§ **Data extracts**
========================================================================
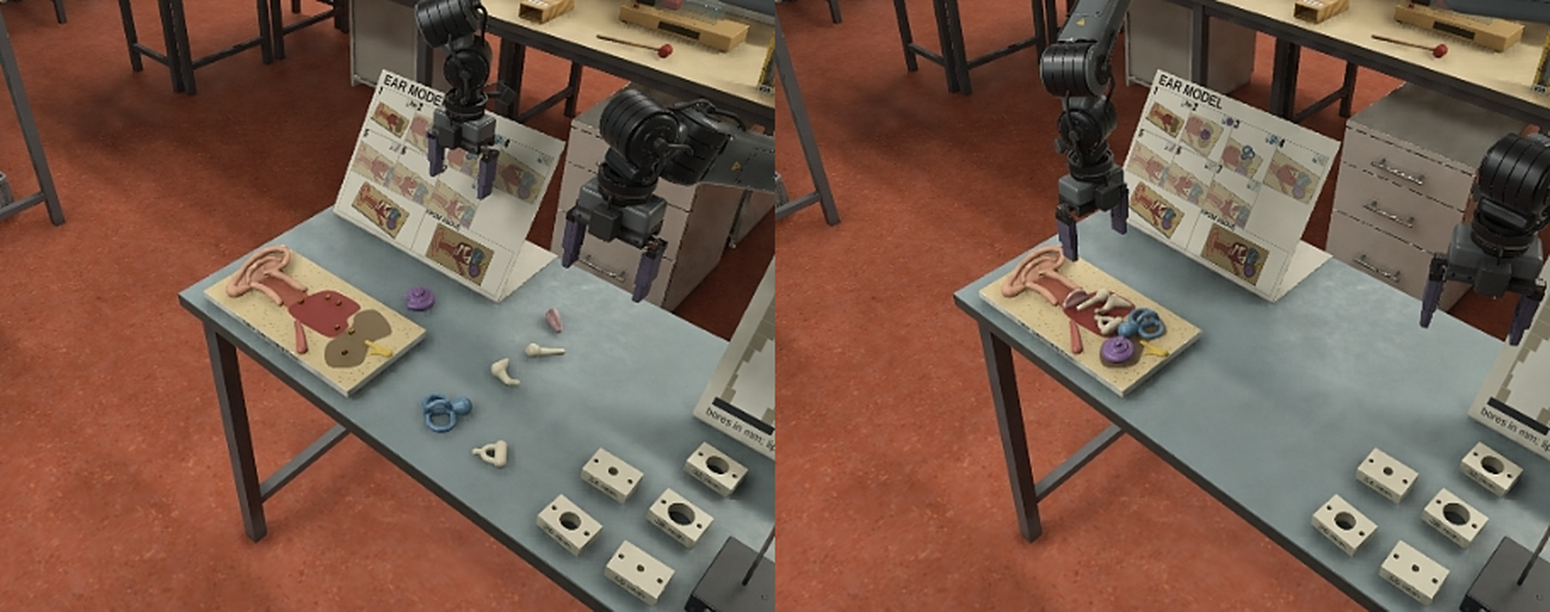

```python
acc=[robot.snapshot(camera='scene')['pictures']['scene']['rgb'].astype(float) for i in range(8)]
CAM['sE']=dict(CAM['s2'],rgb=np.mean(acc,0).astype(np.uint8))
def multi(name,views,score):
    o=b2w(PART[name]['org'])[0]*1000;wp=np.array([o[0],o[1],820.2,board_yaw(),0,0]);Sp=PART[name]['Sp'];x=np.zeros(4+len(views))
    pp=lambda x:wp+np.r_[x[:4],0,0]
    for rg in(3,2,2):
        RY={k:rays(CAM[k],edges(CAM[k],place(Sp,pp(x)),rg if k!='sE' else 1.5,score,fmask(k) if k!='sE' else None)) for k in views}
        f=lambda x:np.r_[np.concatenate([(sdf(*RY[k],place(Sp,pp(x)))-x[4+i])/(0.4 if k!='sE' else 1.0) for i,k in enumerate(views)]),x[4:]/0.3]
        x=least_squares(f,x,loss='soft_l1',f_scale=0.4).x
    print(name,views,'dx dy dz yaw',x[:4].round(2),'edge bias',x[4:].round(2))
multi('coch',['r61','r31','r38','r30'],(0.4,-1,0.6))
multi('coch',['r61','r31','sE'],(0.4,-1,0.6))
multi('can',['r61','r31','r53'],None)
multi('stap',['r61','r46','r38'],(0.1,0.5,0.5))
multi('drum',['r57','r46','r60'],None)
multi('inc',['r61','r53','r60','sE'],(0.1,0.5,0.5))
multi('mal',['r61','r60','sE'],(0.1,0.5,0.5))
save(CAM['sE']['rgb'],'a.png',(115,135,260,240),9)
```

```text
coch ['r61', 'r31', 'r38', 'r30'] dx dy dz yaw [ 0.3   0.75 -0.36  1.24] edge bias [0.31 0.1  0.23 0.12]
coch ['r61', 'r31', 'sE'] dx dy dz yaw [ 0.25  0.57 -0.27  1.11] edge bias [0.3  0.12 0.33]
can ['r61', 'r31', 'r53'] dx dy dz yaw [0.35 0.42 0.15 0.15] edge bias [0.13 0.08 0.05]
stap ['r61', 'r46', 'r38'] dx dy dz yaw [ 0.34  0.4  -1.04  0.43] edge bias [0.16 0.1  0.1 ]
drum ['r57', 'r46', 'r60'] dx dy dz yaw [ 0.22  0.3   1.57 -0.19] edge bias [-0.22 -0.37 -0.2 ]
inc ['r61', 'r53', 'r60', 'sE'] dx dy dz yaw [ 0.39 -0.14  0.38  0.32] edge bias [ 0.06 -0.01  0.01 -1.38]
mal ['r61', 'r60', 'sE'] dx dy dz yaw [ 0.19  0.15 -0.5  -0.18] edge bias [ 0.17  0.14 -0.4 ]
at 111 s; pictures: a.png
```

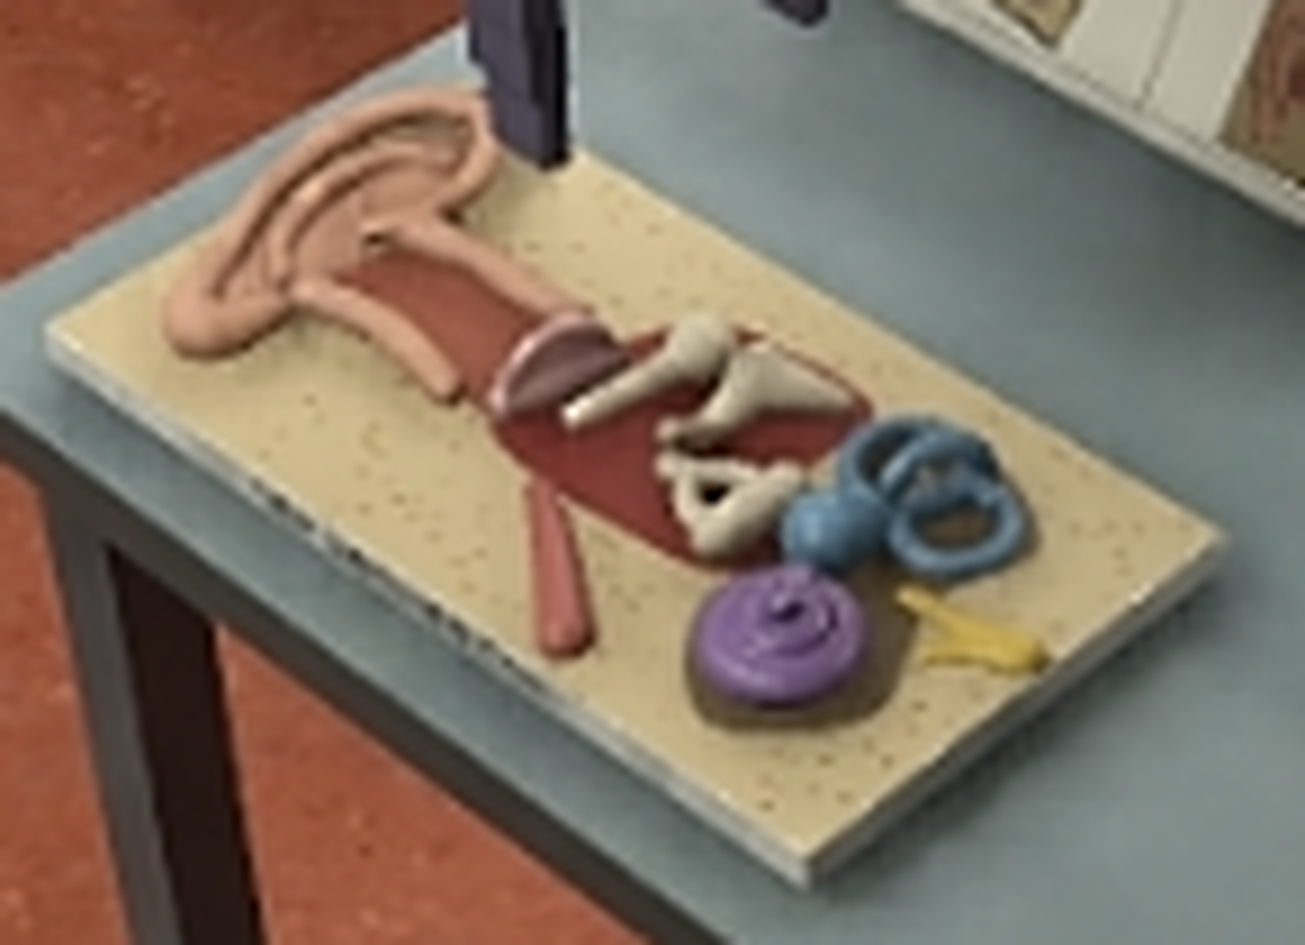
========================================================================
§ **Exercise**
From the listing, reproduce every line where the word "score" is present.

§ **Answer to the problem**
def multi(name,views,score):
        RY={k:rays(CAM[k],edges(CAM[k],place(Sp,pp(x)),rg if k!='sE' else 1.5,score,fmask(k) if k!='sE' else None)) for k in views}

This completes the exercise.